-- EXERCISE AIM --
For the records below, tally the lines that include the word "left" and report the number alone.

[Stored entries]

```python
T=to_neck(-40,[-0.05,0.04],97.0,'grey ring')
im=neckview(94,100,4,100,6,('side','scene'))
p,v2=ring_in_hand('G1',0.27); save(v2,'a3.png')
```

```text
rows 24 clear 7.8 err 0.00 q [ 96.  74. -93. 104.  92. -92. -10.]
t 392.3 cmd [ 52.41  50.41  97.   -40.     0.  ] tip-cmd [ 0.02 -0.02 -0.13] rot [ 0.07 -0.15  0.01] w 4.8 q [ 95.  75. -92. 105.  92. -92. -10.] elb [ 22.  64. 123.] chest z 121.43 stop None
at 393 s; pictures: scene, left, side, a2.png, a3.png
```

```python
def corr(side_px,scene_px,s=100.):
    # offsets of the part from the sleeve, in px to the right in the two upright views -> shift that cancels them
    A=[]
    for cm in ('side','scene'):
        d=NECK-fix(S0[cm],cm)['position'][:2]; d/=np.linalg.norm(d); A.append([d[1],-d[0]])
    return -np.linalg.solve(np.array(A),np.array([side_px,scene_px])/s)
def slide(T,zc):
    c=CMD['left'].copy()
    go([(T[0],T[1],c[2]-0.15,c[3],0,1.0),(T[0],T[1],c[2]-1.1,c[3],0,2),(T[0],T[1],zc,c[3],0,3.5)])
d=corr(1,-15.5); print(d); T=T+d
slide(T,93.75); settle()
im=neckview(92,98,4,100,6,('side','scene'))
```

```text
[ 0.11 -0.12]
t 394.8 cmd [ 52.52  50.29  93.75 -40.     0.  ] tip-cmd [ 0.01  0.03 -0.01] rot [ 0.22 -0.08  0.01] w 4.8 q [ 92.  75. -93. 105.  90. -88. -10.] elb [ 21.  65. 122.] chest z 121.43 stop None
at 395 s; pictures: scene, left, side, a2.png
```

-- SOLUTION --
3